Remember, both campaigns used data. Both campaigns targeted people. Both campaigns concentrated spend on swing states (ColoradoFloridaIowaMichigan,MinnesotaOhioNevadaNew HampshireNorth CarolinaPennsylvaniaVirginia, and Wisconsin)

With the current storm, Facebook’s first response (to your outrage) was to limit targeting. What does that do? It means advertisers/campaigns have to spend MORE money to reach the people they need to achieve their goals, and therefore waste impressions. The fake news still flows, as it does through other social media publishers, websites, emails, messenger apps and so on.

In 2005 I visited an older couple in Florida a year after the Bush v Kerry election of 2004. I asked them who they voted for. They replied, ‘Bush’. ‘Why?’, I asked. ‘Because Kerry was a war villain, he left his troops for dead and ran to the hills’. ‘No he didn’t’, I said. (Kerry was exonerated and has a decorated war record). ‘Yes, he did, we got a leaflet through the post, go get it honey’. And there we have it, the fake news message got to the right people, without any help from Facebook or clever digital advertising.

Sending Mark Zuckerberg to Congress is absurd. He will face questions that could be aimed at any other publisher/media owner including outdoor companies that place their billboards outside Ebbing, Missouri. They place them based on ‘data’.

Some of his answers will be that Facebook has already taken some measures to limit advertisers access to data – this will result in nothing more than advertisers spending MORE money on ads, as they will be less effective at targeting.
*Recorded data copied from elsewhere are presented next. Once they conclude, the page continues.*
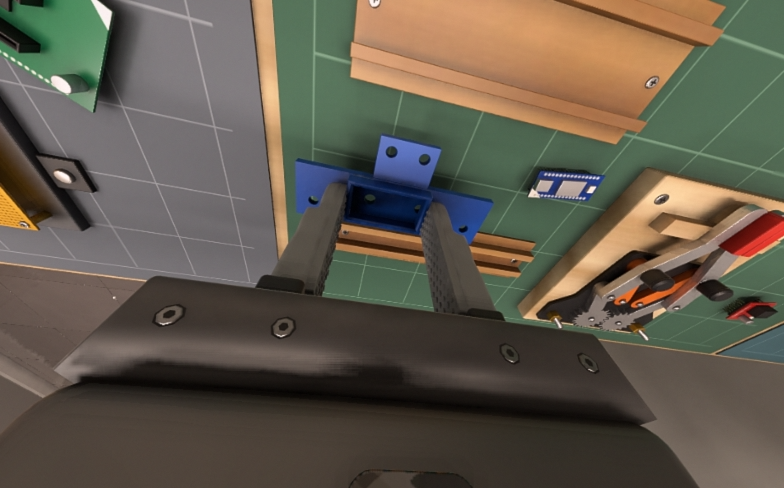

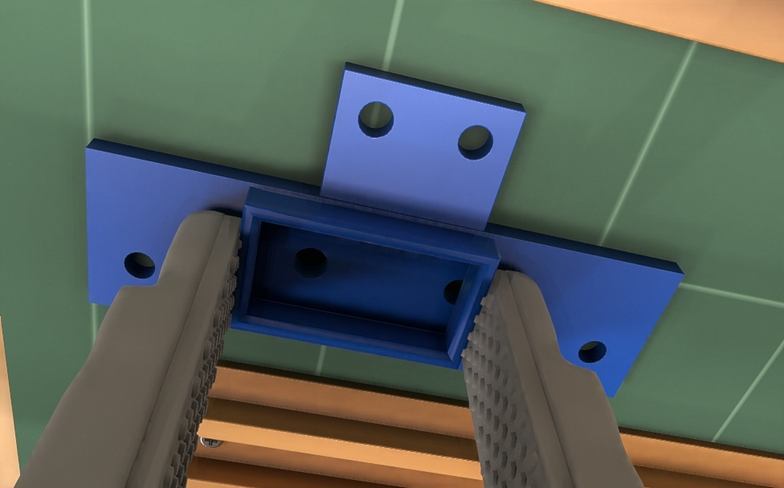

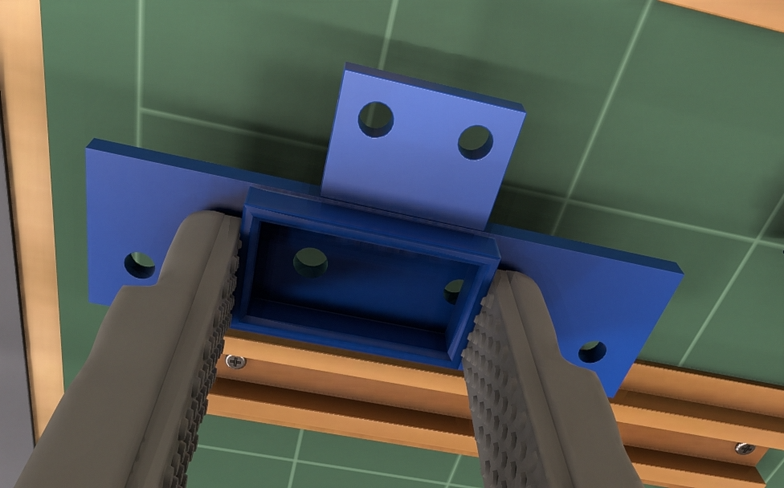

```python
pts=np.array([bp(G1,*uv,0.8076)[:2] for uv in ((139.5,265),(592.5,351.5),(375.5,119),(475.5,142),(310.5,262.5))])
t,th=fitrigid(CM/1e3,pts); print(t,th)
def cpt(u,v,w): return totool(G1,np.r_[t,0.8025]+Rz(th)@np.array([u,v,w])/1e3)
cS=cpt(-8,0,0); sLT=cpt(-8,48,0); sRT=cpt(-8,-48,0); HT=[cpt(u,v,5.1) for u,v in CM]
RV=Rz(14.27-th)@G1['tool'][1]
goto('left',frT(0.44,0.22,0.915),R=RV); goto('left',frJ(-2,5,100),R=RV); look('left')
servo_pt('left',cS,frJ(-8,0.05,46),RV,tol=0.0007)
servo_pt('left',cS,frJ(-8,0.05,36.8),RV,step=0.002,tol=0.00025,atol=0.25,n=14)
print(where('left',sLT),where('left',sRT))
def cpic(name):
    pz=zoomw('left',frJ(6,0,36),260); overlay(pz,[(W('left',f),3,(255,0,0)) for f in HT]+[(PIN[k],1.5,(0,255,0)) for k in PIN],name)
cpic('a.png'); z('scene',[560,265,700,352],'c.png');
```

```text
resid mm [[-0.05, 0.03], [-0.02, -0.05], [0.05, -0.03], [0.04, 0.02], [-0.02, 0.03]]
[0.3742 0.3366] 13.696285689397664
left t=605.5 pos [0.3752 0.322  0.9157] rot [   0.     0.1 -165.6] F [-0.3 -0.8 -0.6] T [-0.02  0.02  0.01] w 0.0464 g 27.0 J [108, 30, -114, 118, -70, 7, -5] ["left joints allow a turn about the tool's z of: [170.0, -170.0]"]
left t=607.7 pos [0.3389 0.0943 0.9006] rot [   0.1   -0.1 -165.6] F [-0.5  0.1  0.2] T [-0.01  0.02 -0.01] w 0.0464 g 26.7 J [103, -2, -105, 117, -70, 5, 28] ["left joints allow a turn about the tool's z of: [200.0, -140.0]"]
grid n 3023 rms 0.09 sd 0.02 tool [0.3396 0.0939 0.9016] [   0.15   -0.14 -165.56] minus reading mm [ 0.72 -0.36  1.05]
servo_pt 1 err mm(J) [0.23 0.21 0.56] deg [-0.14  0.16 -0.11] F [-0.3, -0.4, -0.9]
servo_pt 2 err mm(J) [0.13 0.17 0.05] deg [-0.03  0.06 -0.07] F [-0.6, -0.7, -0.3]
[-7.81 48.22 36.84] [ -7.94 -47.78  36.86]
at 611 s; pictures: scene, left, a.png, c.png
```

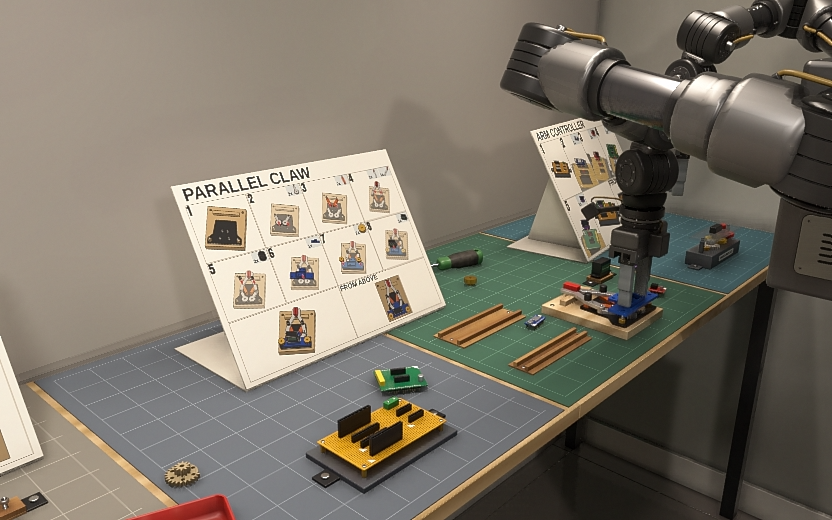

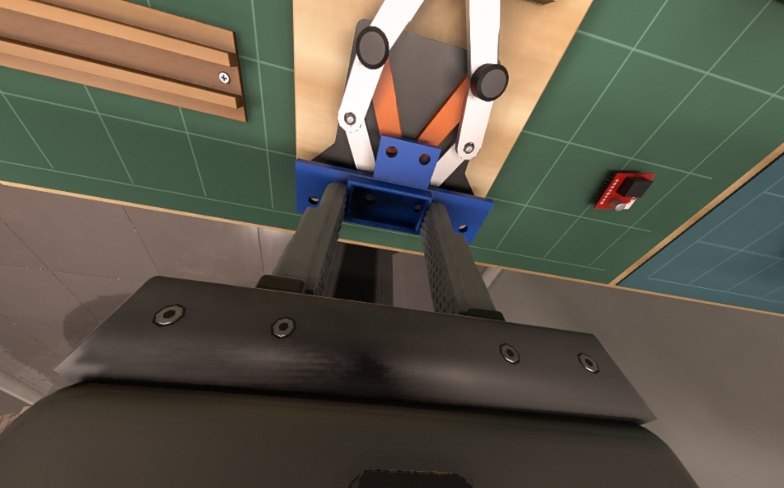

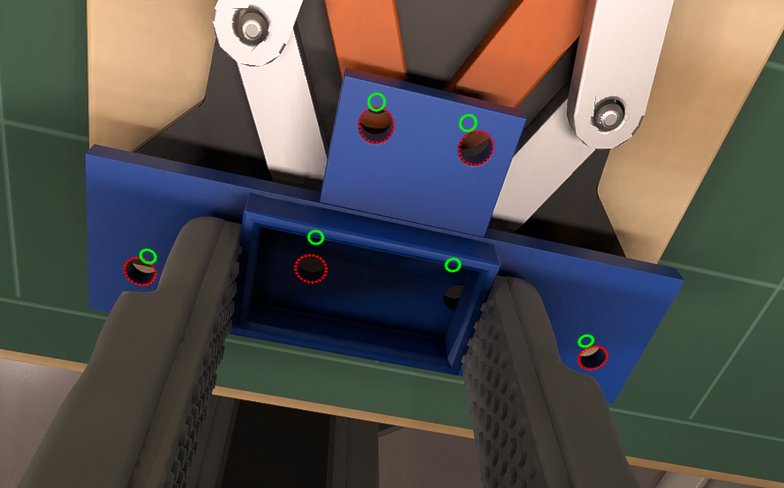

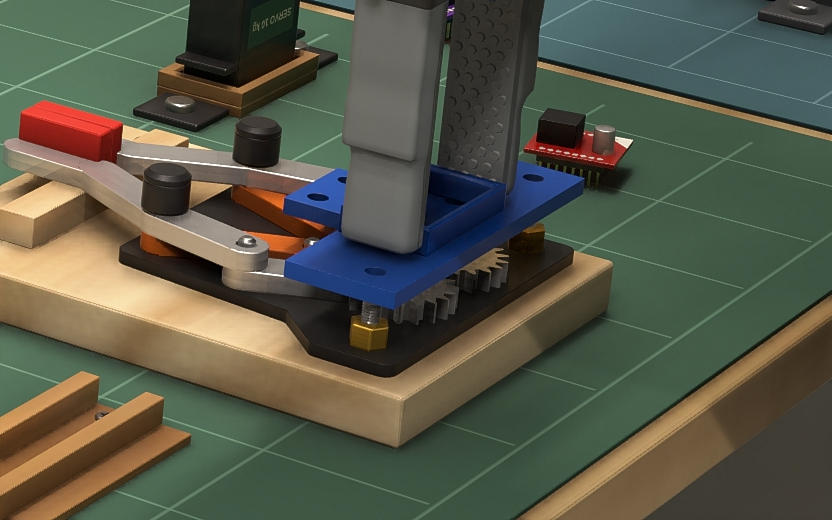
Cambridge Analytica’s ’breach of trust’ was a wrong doing, and they were told to delete the data, but this happens a lot, and to many other companies than Facebook. The way they collected the majority of their data is a legal, opted-in tactic used by many advertisers and political campaigns. If you have a problem with that, then you have a problem with advertising.

If you think Facebook was responsible for Trump winning the 2016 election, or Elon Muskhas started a revolution by deleting Facebook, then you deserve to be targeted by fake memes. People are allowing this to happen by not checking sources or, most probably, not wanting to.

You will see propaganda – up to you if you act on it.